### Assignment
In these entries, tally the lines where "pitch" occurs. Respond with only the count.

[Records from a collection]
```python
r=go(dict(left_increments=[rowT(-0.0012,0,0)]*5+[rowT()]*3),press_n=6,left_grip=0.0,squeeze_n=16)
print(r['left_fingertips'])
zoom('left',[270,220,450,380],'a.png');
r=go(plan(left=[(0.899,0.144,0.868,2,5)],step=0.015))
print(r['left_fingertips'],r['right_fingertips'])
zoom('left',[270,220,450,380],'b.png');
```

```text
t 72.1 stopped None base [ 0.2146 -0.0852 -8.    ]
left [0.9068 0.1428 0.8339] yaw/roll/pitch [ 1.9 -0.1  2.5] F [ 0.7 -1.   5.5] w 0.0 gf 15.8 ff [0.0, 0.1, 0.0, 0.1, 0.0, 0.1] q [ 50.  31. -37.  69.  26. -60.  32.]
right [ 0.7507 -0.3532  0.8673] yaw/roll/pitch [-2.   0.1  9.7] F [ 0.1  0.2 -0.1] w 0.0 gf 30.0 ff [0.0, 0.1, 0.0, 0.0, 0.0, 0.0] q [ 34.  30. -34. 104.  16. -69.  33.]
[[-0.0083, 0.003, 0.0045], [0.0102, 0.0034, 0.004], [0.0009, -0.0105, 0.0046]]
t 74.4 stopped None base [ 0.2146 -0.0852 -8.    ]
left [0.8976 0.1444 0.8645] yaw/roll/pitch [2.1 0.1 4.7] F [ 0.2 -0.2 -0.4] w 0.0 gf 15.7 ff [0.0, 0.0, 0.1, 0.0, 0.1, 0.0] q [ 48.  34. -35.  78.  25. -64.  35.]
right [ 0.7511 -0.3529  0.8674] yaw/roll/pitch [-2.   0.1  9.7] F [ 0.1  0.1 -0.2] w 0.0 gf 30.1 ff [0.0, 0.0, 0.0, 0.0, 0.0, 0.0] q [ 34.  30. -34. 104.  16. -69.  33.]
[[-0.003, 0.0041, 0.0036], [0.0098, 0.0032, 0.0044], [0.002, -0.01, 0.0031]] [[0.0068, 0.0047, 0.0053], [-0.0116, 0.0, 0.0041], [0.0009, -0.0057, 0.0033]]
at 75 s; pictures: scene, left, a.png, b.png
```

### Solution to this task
4